Friedliche Koexistenz: Rad- und Fußverkehr auf der sommerlichen Ehrenstraße, Foto: Thomas Schäkel

Tagebuch eines Rad-Rambos

Die Ehrenstraße ist jetzt autofrei. Ein Erfahrungsbericht auf zwei Rädern

Die Ehrenstraße ist die erste Kölner Straße, die ich aus nächster Nähe kennengelernt habe. Vor ein paar Jahren war ich dort unterwegs — als rasender Reporter auf dem Fahrrad. Leider habe ich den rot-weißen Poller übersehen, der auf dem rot-weißen Stück Radweg in der Monaco-Kurve steht, wo am Wochenende die Bergheimer ihre Autos spazieren fahren.

Der rot-weiße Poller steht dort nicht mehr, die Monaco-Kurve ist jetzt autofrei — wie auch der Rest der Ehrenstraße. Von der Nord-­Süd-Fahrt bis zum Ring teilen sich nun Fußgänger*innen und Radfahrende den Stadtraum (ausgenommen der Lieferverkehr, dazu später mehr).

Aber ich bin da skeptisch. Autos sind schwer, bei Kollisionen gefährlich und sie stoßen exorbitant viel CO2 aus.
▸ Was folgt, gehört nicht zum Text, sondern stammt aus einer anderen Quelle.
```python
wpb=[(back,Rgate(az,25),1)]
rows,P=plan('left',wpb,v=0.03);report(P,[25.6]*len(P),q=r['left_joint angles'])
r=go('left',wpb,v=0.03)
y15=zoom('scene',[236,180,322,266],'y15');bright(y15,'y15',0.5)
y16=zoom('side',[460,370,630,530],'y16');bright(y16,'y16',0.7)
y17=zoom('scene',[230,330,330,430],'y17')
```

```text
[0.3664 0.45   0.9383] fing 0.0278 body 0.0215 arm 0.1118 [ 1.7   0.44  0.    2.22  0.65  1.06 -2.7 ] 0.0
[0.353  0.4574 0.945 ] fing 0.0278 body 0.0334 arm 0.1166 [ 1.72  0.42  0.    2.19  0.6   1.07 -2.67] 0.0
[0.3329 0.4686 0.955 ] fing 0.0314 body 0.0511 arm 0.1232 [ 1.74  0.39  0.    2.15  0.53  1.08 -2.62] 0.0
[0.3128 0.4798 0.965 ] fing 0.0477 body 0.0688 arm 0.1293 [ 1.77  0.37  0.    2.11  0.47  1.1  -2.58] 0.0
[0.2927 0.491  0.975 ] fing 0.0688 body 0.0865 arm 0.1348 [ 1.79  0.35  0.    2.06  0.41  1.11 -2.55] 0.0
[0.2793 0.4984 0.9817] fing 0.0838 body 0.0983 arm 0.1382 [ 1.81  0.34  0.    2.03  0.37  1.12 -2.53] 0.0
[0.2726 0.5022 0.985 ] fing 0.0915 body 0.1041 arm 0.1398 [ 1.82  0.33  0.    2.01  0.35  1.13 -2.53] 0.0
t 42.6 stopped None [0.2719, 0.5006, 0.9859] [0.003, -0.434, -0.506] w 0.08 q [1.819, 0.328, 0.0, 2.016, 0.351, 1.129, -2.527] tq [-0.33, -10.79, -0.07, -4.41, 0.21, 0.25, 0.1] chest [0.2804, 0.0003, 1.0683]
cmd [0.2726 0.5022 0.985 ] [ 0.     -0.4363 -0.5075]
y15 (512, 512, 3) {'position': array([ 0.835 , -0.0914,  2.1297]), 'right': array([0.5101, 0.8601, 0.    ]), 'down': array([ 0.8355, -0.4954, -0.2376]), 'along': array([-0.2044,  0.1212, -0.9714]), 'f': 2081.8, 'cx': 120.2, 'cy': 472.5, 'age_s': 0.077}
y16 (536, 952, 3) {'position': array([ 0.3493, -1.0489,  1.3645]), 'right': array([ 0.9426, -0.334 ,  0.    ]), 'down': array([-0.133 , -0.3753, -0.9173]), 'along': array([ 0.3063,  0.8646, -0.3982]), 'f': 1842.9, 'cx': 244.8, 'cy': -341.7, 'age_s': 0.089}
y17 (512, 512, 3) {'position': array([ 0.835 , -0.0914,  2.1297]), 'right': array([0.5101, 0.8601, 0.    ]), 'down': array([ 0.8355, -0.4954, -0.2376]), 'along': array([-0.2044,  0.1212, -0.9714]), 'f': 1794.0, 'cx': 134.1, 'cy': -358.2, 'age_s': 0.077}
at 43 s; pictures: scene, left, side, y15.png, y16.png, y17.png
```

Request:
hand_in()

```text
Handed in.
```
Meistens fahren sie jedoch einfach nur geradeaus. ­Fuß­gänger*innen sind durchschnittlich schwer, bei Kollisionen gefährdet und stoßen wenig CO2 aus. Dafür bleiben sie oft unvermittelt stehen oder wechseln die Gehrichtung, wenn sie »was Hübsches« im Schaufenster sehen. Radfahren­de sind etwas schwerer und stoßen etwas mehr CO2 aus (höhere Atemfrequenz!). Dafür wollen wir aber auch meistens nur geradeaus fahren, sonst würden wir ja zu Fuß gehen. Sie sehen den Konflikt, oder?

Es ist also keine gute Idee, Rad- und Fußverkehr zu mischen. Egal, ob ich in einer Fußgänger­zone Rad fahre, die für Fahrräder freigegeben ist (Ehrenstraße und Breite Straße) oder in einer Fahrradstraße ohne Bürgersteig (Eigelstein) — immer wieder kommt es zu brenzligen Situationen, die ­vermeidbar wären, wenn ich auf einem markierten Radweg fahren könnte. Oder wenn Fußgänger*­innen wüssten, dass sie nach links, rechts oder über die Schulter schauen sollten, bevor sie Richtung Schaufenster flanieren. In Amsterdam klappt das ja schließlich auch.

In Köln dagegen wird selten etwas zu Ende gedacht. Als Autoverkehrsachse ist die Ehrenstraße unwichtig, aber für Radfahren­de ein beliebter Weg vom Westen in die Innenstadt. Eine gute Alternative gibt es nicht, ich hab’s versucht. An der Hahnenstraße verzweifele ich an Ampelschaltungen und Winz-Radwegen, zwischen Friesenplatz und Dom gibt es ­keinen durchgängigen Radweg. Also rein ins Getümmel der Ehren­straße, etwas schneller als Schritt ­fahren und sich dafür von der Bild ­ als »Rad-Rambo« beschimpfen lassen.

Zugegeben, all das ist vor ­allem zum Feierabend und zur Shopping-Zeit ab spätem Nachmittag ein Problem. Bei der morgendlichen Fahrt zur Redaktion stören vor allem die abgestellten Lieferfahrzeuge. Aber wenigstens ­stehen sie nur dort.

Alles in allem mag ich die neue Ehren- und Breite Straße dennoch lieber als die alte. Kurz nach der Sperrung für den Autoverkehr fuhr ein Porsche vor mir. Ich zog vorbei, setzte mich davor und fuhr extra langsam. Ein älterer Mitbürger knipste das Kennzeichen mit dem Smartphone, ich high-fivte ihm mental: Wir haben die gleichen Interessen. Aber wir sollten dennoch besser getrennte Wege nehmen.